Governor John Rankin assented to 13 bills last month, bringing into effect legislation that deals with issues ranging from gun violations to birth and death certificates.

The Explosives (Amendment) Act, 2021 widens the definition of “explosives” to allow more aggressive prosecution of gun-related crimes.

Transportation, Works and Utilities Minister Kye Rymer introduced the bill on March 4 and brought it for a second reading on May 13, explaining that the goal was to ensure people convicted of gun offences “are prosecuted to the fullest extent of the law” rather than benefiting from a linguistic technicality of what counts as ammunition or part of a firearm.

The bill received bipartisan support as legislators called for a more “robust” response to gun crimes in the territory.


The Probates (Resealing) Act, 2021, which passed the HOA on May 6, outlines the process for resealing documents regarding a deceased person’s estate.

Premier Andrew Fahie said at the time, “It is anticipated that these reforms will increase the attractiveness of British Virgin Islands companies, by making it simpler to transfer the shares of these companies to a shareholder’s heirs following his or her death.”

The governor assented to the act on June 22.

Replacing a law that is more than 56 years old, the Registration of Births and Deaths Act, 2021 modernises the process for obtaining birth and death records.

The act paves the way for people to get notifications and apply for records digitally, and it makes special provisions for the registration of stillbirths.

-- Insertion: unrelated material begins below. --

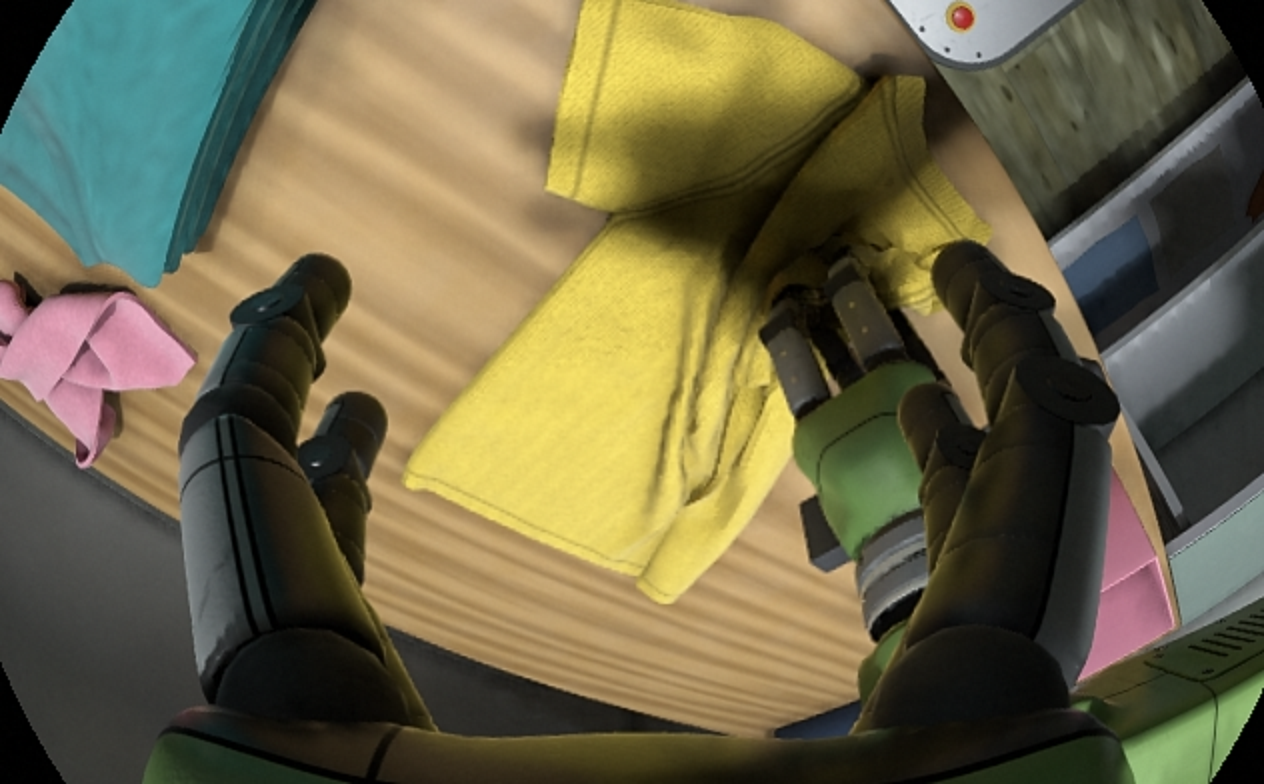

It passed the House on May 6.


The Supplementary Appropriation (2016) Act, 2021 shows how government shuffled funds for various projects in 2016, using budget surpluses from some initiatives for other underfunded efforts.

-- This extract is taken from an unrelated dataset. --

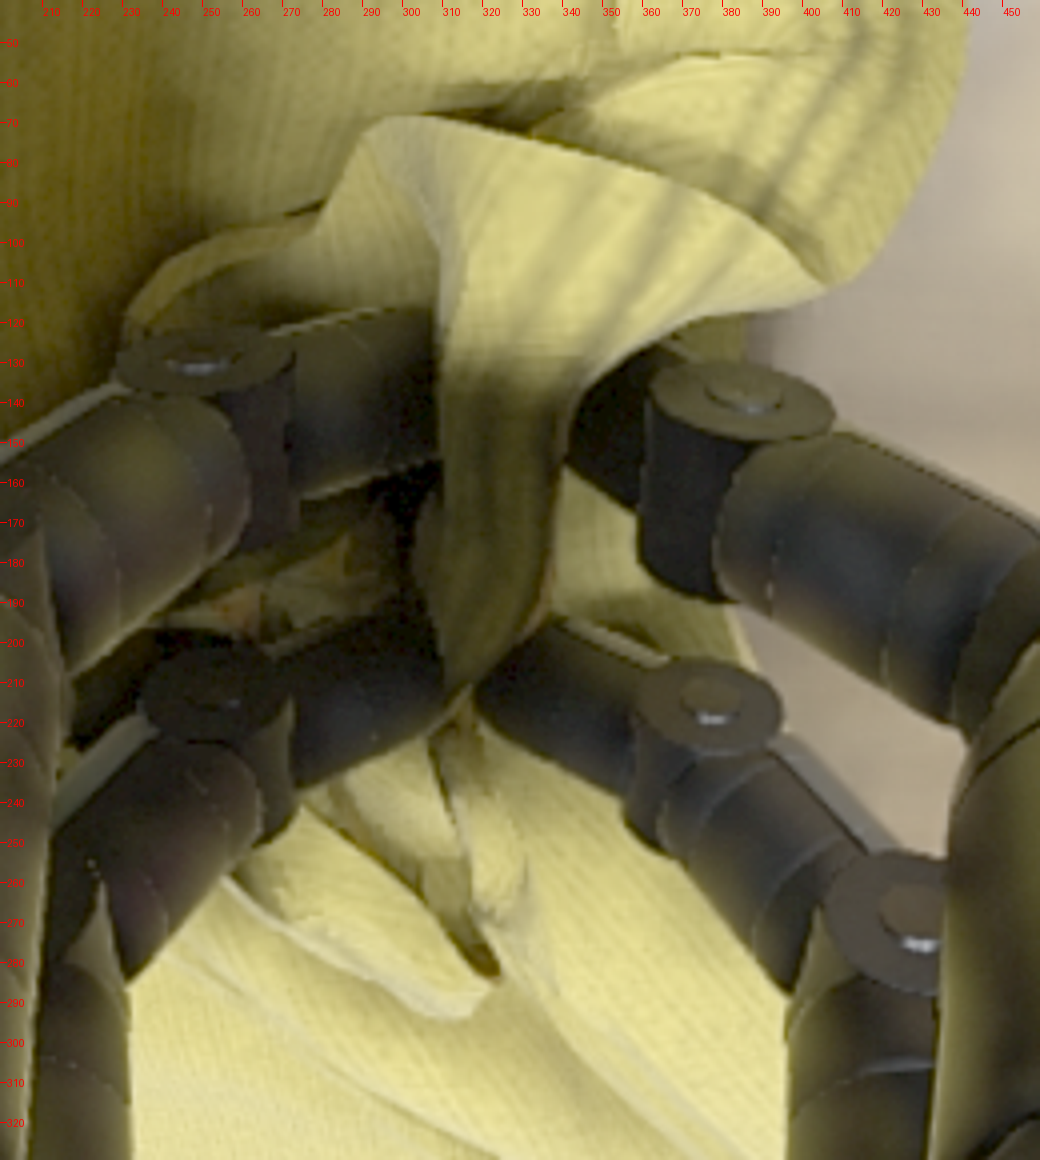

The House has been working to catch up on overdue appropriations acts, which are meant to come within six months of the end of the year they address in keeping with the Constitution.

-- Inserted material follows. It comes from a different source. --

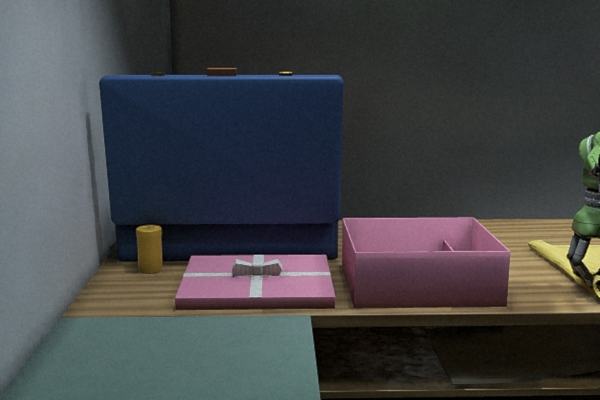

The extra capital expenditures in 2016 came to $3,067,644, which was covered by savings; the recurrent expenditures came to $28,827,860.22, with only $15,846,277.71 covered by savings.

When the House debated and passed the bill on May 11, Mr. Fahie said, “We have to look over these [appropriations acts] because if there is any error at all, it throws off the accounts straight up into 2021. That’s the magnitude of what we’re doing here.”

Money services

Finally, the Financing and Money Services (Amendment) Act, 2021 makes a minor change to the 2020 law that imposed a seven percent tax on funds sent outside the territory via money services companies, with a portion of that levy benefiting social programmes in the territory.

The amendment allows the Financial Services Commission to retain $10,000 each quarter from the levy to cover administrative fees.

Mr. Rankin also assented to several other bills concerning financial services.